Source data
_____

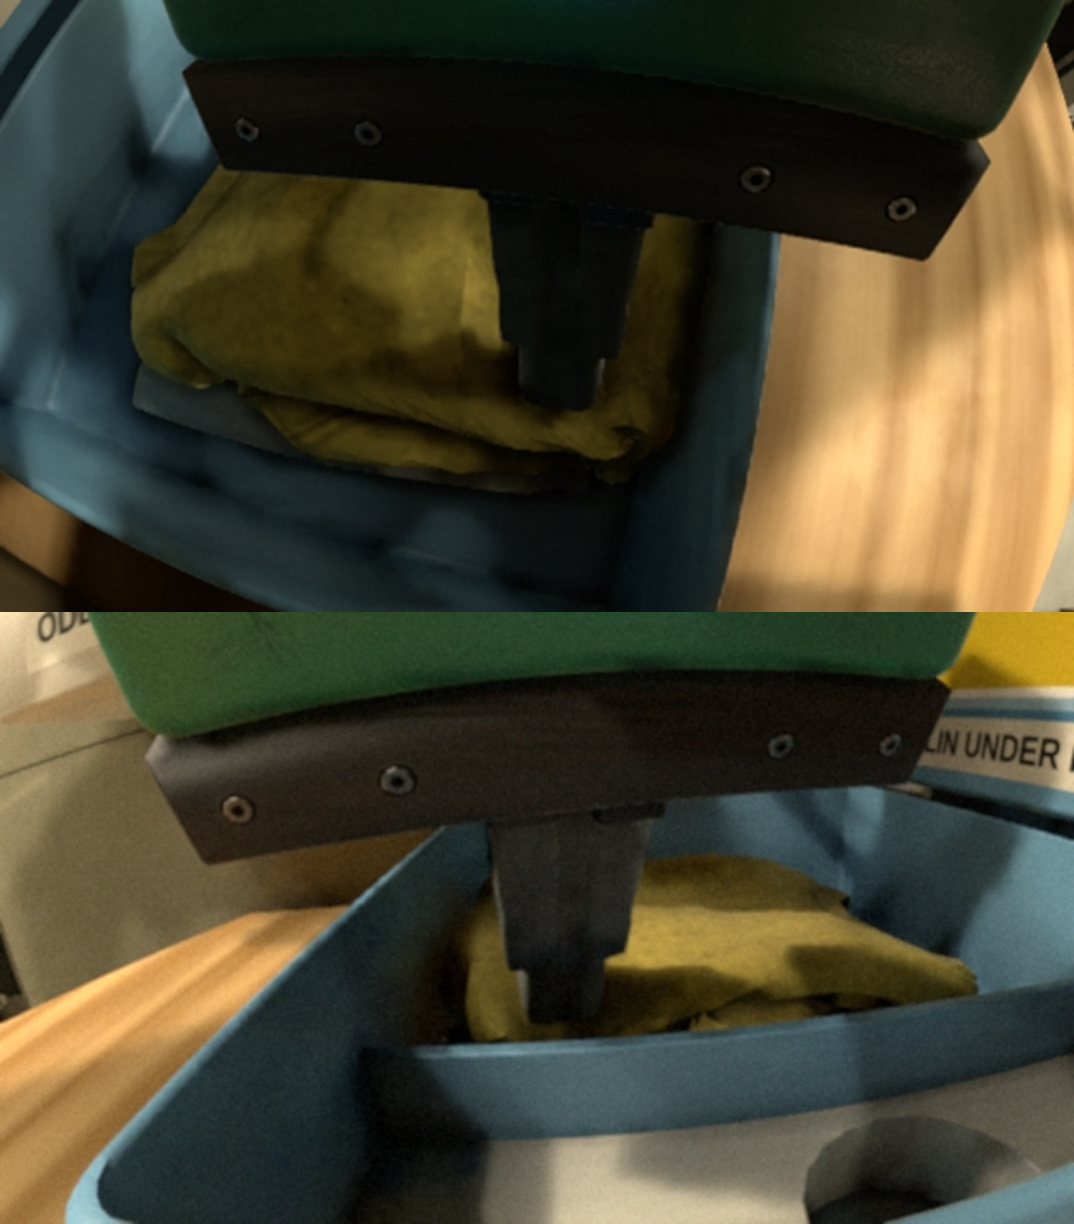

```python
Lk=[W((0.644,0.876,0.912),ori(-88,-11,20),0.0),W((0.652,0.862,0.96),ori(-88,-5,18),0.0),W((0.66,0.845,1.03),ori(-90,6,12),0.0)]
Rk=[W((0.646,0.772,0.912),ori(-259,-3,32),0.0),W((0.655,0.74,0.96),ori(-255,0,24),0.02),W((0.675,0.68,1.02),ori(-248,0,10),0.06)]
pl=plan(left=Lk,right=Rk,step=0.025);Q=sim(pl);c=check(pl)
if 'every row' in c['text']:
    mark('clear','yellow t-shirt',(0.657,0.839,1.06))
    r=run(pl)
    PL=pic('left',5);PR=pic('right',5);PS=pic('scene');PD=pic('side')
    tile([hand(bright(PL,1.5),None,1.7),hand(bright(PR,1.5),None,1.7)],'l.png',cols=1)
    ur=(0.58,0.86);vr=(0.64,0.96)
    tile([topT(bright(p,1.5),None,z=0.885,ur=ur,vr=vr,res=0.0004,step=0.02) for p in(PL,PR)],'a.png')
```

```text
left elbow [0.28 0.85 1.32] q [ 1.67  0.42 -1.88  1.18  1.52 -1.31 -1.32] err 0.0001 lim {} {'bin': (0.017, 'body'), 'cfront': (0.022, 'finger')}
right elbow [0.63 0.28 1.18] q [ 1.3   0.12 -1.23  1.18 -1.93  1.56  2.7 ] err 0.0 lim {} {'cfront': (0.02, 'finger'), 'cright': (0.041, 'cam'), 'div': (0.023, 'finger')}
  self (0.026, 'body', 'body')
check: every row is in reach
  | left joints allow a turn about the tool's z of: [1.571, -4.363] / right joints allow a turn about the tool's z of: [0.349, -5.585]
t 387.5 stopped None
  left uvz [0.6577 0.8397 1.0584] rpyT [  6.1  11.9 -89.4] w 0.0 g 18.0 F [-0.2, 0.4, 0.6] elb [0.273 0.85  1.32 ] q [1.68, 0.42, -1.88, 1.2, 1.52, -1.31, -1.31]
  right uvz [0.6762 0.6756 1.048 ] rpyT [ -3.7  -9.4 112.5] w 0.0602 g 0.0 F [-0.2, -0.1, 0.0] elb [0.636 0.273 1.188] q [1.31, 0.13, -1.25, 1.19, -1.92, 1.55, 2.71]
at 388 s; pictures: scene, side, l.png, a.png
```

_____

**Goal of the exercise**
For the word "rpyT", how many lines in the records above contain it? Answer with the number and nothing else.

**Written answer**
2